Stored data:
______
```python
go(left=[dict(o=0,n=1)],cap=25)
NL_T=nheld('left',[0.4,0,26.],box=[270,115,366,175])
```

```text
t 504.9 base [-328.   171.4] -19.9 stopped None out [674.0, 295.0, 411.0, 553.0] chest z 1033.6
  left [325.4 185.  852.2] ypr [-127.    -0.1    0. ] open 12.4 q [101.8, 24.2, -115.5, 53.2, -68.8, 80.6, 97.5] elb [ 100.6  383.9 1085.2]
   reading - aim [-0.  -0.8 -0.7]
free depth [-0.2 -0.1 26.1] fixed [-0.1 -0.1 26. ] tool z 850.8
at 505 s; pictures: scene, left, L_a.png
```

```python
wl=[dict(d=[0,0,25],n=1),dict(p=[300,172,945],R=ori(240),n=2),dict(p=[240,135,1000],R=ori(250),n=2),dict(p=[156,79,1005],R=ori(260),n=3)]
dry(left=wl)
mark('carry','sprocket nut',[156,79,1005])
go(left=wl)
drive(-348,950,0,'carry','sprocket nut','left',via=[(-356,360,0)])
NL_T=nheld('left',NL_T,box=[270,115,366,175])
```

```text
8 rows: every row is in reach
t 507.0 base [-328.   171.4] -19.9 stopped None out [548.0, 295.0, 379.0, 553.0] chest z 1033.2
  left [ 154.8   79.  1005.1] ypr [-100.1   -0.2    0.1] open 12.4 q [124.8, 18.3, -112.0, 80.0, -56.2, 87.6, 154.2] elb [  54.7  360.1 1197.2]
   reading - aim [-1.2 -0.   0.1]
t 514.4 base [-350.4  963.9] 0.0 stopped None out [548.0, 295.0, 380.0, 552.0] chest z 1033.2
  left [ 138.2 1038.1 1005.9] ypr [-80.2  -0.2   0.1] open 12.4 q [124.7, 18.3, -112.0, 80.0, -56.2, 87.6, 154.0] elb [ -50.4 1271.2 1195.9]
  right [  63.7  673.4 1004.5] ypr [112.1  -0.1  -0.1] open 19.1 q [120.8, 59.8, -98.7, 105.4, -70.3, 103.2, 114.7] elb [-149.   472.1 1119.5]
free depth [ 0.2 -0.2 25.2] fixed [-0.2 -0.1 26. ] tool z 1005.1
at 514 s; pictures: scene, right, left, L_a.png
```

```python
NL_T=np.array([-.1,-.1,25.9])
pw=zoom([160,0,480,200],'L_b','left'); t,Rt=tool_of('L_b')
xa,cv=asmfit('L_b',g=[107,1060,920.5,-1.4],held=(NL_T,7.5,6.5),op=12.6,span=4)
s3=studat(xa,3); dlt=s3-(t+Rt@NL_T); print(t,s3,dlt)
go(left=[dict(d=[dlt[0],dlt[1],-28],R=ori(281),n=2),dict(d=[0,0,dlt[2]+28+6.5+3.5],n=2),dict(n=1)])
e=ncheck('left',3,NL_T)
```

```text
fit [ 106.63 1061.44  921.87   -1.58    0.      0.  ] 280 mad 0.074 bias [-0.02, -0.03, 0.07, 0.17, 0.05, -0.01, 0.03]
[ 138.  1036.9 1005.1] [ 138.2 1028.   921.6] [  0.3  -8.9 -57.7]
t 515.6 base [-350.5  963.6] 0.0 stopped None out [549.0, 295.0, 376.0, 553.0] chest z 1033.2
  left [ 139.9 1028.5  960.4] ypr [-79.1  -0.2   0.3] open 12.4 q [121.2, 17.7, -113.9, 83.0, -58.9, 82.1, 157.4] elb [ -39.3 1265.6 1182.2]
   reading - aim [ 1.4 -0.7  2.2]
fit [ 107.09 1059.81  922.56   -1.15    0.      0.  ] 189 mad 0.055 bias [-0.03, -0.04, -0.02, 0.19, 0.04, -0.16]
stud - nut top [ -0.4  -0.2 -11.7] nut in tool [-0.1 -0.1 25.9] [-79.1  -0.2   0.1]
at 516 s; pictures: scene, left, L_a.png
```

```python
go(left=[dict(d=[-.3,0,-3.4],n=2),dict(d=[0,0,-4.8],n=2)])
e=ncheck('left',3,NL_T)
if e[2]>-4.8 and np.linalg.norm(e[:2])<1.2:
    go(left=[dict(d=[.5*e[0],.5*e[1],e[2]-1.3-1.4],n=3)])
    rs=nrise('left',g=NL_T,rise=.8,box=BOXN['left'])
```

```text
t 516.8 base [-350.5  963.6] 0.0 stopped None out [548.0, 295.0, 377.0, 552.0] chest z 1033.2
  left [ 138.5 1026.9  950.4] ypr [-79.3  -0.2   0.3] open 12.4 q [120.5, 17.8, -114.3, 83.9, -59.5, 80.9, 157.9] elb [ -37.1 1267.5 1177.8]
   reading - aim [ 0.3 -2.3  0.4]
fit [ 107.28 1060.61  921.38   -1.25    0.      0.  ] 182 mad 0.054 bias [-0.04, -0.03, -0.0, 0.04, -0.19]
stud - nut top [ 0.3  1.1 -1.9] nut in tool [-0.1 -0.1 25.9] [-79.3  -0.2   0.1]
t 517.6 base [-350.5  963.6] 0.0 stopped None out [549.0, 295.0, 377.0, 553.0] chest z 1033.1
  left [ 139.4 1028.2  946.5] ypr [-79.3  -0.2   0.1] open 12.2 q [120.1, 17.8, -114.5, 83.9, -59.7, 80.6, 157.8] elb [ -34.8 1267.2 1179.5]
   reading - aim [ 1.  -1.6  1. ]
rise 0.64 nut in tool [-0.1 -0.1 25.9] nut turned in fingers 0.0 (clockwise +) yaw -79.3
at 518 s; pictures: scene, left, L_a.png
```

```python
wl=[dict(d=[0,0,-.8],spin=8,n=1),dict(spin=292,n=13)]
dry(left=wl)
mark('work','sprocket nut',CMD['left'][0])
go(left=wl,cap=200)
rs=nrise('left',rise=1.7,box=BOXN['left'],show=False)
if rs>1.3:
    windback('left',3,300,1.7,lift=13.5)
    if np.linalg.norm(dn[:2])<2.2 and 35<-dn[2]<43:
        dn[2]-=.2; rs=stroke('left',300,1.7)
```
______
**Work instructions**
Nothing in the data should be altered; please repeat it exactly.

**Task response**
```python
go(left=[dict(o=0,n=1)],cap=25)
NL_T=nheld('left',[0.4,0,26.],box=[270,115,366,175])
```

```text
t 504.9 base [-328.   171.4] -19.9 stopped None out [674.0, 295.0, 411.0, 553.0] chest z 1033.6
  left [325.4 185.  852.2] ypr [-127.    -0.1    0. ] open 12.4 q [101.8, 24.2, -115.5, 53.2, -68.8, 80.6, 97.5] elb [ 100.6  383.9 1085.2]
   reading - aim [-0.  -0.8 -0.7]
free depth [-0.2 -0.1 26.1] fixed [-0.1 -0.1 26. ] tool z 850.8
at 505 s; pictures: scene, left, L_a.png
```

```python
wl=[dict(d=[0,0,25],n=1),dict(p=[300,172,945],R=ori(240),n=2),dict(p=[240,135,1000],R=ori(250),n=2),dict(p=[156,79,1005],R=ori(260),n=3)]
dry(left=wl)
mark('carry','sprocket nut',[156,79,1005])
go(left=wl)
drive(-348,950,0,'carry','sprocket nut','left',via=[(-356,360,0)])
NL_T=nheld('left',NL_T,box=[270,115,366,175])
```

```text
8 rows: every row is in reach
t 507.0 base [-328.   171.4] -19.9 stopped None out [548.0, 295.0, 379.0, 553.0] chest z 1033.2
  left [ 154.8   79.  1005.1] ypr [-100.1   -0.2    0.1] open 12.4 q [124.8, 18.3, -112.0, 80.0, -56.2, 87.6, 154.2] elb [  54.7  360.1 1197.2]
   reading - aim [-1.2 -0.   0.1]
t 514.4 base [-350.4  963.9] 0.0 stopped None out [548.0, 295.0, 380.0, 552.0] chest z 1033.2
  left [ 138.2 1038.1 1005.9] ypr [-80.2  -0.2   0.1] open 12.4 q [124.7, 18.3, -112.0, 80.0, -56.2, 87.6, 154.0] elb [ -50.4 1271.2 1195.9]
  right [  63.7  673.4 1004.5] ypr [112.1  -0.1  -0.1] open 19.1 q [120.8, 59.8, -98.7, 105.4, -70.3, 103.2, 114.7] elb [-149.   472.1 1119.5]
free depth [ 0.2 -0.2 25.2] fixed [-0.2 -0.1 26. ] tool z 1005.1
at 514 s; pictures: scene, right, left, L_a.png
```

```python
NL_T=np.array([-.1,-.1,25.9])
pw=zoom([160,0,480,200],'L_b','left'); t,Rt=tool_of('L_b')
xa,cv=asmfit('L_b',g=[107,1060,920.5,-1.4],held=(NL_T,7.5,6.5),op=12.6,span=4)
s3=studat(xa,3); dlt=s3-(t+Rt@NL_T); print(t,s3,dlt)
go(left=[dict(d=[dlt[0],dlt[1],-28],R=ori(281),n=2),dict(d=[0,0,dlt[2]+28+6.5+3.5],n=2),dict(n=1)])
e=ncheck('left',3,NL_T)
```

```text
fit [ 106.63 1061.44  921.87   -1.58    0.      0.  ] 280 mad 0.074 bias [-0.02, -0.03, 0.07, 0.17, 0.05, -0.01, 0.03]
[ 138.  1036.9 1005.1] [ 138.2 1028.   921.6] [  0.3  -8.9 -57.7]
t 515.6 base [-350.5  963.6] 0.0 stopped None out [549.0, 295.0, 376.0, 553.0] chest z 1033.2
  left [ 139.9 1028.5  960.4] ypr [-79.1  -0.2   0.3] open 12.4 q [121.2, 17.7, -113.9, 83.0, -58.9, 82.1, 157.4] elb [ -39.3 1265.6 1182.2]
   reading - aim [ 1.4 -0.7  2.2]
fit [ 107.09 1059.81  922.56   -1.15    0.      0.  ] 189 mad 0.055 bias [-0.03, -0.04, -0.02, 0.19, 0.04, -0.16]
stud - nut top [ -0.4  -0.2 -11.7] nut in tool [-0.1 -0.1 25.9] [-79.1  -0.2   0.1]
at 516 s; pictures: scene, left, L_a.png
```

```python
go(left=[dict(d=[-.3,0,-3.4],n=2),dict(d=[0,0,-4.8],n=2)])
e=ncheck('left',3,NL_T)
if e[2]>-4.8 and np.linalg.norm(e[:2])<1.2:
    go(left=[dict(d=[.5*e[0],.5*e[1],e[2]-1.3-1.4],n=3)])
    rs=nrise('left',g=NL_T,rise=.8,box=BOXN['left'])
```

```text
t 516.8 base [-350.5  963.6] 0.0 stopped None out [548.0, 295.0, 377.0, 552.0] chest z 1033.2
  left [ 138.5 1026.9  950.4] ypr [-79.3  -0.2   0.3] open 12.4 q [120.5, 17.8, -114.3, 83.9, -59.5, 80.9, 157.9] elb [ -37.1 1267.5 1177.8]
   reading - aim [ 0.3 -2.3  0.4]
fit [ 107.28 1060.61  921.38   -1.25    0.      0.  ] 182 mad 0.054 bias [-0.04, -0.03, -0.0, 0.04, -0.19]
stud - nut top [ 0.3  1.1 -1.9] nut in tool [-0.1 -0.1 25.9] [-79.3  -0.2   0.1]
t 517.6 base [-350.5  963.6] 0.0 stopped None out [549.0, 295.0, 377.0, 553.0] chest z 1033.1
  left [ 139.4 1028.2  946.5] ypr [-79.3  -0.2   0.1] open 12.2 q [120.1, 17.8, -114.5, 83.9, -59.7, 80.6, 157.8] elb [ -34.8 1267.2 1179.5]
   reading - aim [ 1.  -1.6  1. ]
rise 0.64 nut in tool [-0.1 -0.1 25.9] nut turned in fingers 0.0 (clockwise +) yaw -79.3
at 518 s; pictures: scene, left, L_a.png
```

```python
wl=[dict(d=[0,0,-.8],spin=8,n=1),dict(spin=292,n=13)]
dry(left=wl)
mark('work','sprocket nut',CMD['left'][0])
go(left=wl,cap=200)
rs=nrise('left',rise=1.7,box=BOXN['left'],show=False)
if rs>1.3:
    windback('left',3,300,1.7,lift=13.5)
    if np.linalg.norm(dn[:2])<2.2 and 35<-dn[2]<43:
        dn[2]-=.2; rs=stroke('left',300,1.7)
```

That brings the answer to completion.